AIiH 2024 will have up to 5 Keynote speakers.

Yulan He, Kings College London

Tentative title: “Advancements in Pharmacovigilance and Radiology with Large Language Models

Yulan He is a Professor in Natural Language Processing (NLP) at the Department of Informatics in King’s College London, UK. She is currently holding a prestigious 5-year UKRI Turing AI Fellowship. Yulan’s research interests lie in the integration of machine learning and NLP for language understanding. She has published over 200 papers on topics including model interpretability, machine reading comprehension, rumour veracity assessment, and biomedical text mining. She has received several prizes and awards for her research, including a SWSA Ten-Year Award, a CIKM Test-of-Time Award, and AI 2020 Most Influential Scholar Honourable Mention. She served as the General Chair for AACL-IJCNLP 2022 and a Program Co-Chair for EMNLP 2020.

Timothy Rittman, Cambridge University

Keynote Title: “AI as the future of memory clinics: hype or happening?

Timothy Rittman is a Senior Clinical Research Associate at the University of Cambridge where he studies neurodegenerative disorders, combining neuroimaging, cognitive assessments and neuropathology to understand how these diseases progress through the brain. He has a particular interest in translating methods from artificial intelligence and big data for use in memory clinics. Tim co-leads the DEMON dementia network’s Imaging Working group and is an adviser to the World Young Leaders in Dementia. He is an Honorary Consultant Neurologist at Addenbrookes hospital, as a consultant in the Addenbrookes Memory Clinic, leading a clinic for people with Progressive Supranclear Palsy and Corticobasal Degeneration, and co-leading a dementia genetics clinic.
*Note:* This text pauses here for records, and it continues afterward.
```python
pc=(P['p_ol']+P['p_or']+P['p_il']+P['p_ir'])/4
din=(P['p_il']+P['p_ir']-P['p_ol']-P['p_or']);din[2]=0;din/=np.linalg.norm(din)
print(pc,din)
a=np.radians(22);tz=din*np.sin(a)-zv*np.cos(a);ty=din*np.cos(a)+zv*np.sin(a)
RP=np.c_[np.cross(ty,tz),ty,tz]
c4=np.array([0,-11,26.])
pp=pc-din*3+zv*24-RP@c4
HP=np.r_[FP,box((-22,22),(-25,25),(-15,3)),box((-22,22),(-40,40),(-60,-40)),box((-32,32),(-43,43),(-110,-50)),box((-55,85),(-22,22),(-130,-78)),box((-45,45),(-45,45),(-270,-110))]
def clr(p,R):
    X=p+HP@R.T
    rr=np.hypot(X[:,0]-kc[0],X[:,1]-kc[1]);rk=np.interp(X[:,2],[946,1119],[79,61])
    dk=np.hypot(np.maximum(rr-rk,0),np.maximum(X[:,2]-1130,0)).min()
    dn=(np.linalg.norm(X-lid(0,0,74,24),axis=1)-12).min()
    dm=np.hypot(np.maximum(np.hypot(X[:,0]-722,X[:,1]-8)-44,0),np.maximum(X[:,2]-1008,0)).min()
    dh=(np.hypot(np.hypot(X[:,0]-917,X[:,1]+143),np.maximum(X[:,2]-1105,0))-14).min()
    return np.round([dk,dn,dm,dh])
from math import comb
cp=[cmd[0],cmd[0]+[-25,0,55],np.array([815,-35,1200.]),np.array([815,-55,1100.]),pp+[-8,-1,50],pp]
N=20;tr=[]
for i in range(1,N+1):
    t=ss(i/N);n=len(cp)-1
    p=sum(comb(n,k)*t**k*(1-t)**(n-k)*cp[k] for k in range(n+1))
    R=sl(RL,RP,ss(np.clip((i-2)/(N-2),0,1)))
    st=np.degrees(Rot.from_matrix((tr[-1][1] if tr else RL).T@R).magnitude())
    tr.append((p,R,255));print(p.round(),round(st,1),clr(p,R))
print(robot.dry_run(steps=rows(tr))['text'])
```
Konstantinos Kamnitsas, Oxford University

Konstantinos Kamnitsas is Associate Professor of Engineering Science (Biomedical Imaging) at the Department of Engineering Science, and a Non-Tutorial Fellow at Wolfson College. His research focuses on Machine-Learning (ML) and primarily deep neural networks for medical image analysis. His work has two main goals: Develop more reliable, transparent and accountable models for safer use in healthcare.
Empower radiologists, clinicians and researchers with intelligent ML-based tools to better address their research questions and needs of clinical workflows.
Konstantinos completed his PhD in 2019 at Imperial College London, where he developed some of the first 3-dimensional neural networks for processing volumetric medical data, such as MRI and CT, and methods for improving generalization to heterogeneous data. His work has won various awards, among which two international competitions for brain cancer and ischemic stroke lesion segmentation. He also obtained an MSc in Computing Science in 2013, also from Imperial College, and the diploma in Electrical and Computer Engineering in 2010 from Aristotle University of Thessaloniki, Greece. He has also spent time conducting research in industry, such as at the Healthcare Intelligence team of Microsoft Research and Kheiron Medical Technologies. He became a Lecturer in 2021 at the School of Computer Science of the University of Birmingham, where he retains a position as an Honorary Research Fellow since 2022, when he joined the University of Oxford as an Associate Professor. He is member of the Editorial Board of Medical Image Analysis, one of the field’s leading journals.

Jacques Fleuriot, Edinburgh University

Jacques Fleuriot is a full Professor in the School of Informatics and hold a Chair of Artificial Intelligence. He is head of the AI Modelling Lab (AIML), within the Artificial Intelligence and its Applications Institute (AIAI), Academic Lead and a member of the core management team for the University of Edinburgh’s £20m Advanced Care Research Centre (ACRC). As part of the ACRC, Jacques lead the Integrated Technologies of Care research theme. He is the AI Lead on the NIHR Grant, Artificial Intelligence and Multimorbidity: Clustering in Individuals, Space and Clinical Context (AIM-CISC), and he is member of the Strategic Opportunities and Futures Board of the newly created University of Edinburgh’s £7.5m Centre for Investing Innovation. His main field of research lies in AI Modelling, which spans areas such as interactive theorem proving, formal verification, process modelling, and AI/machine learning applied to health/care, medicine and other complex domains.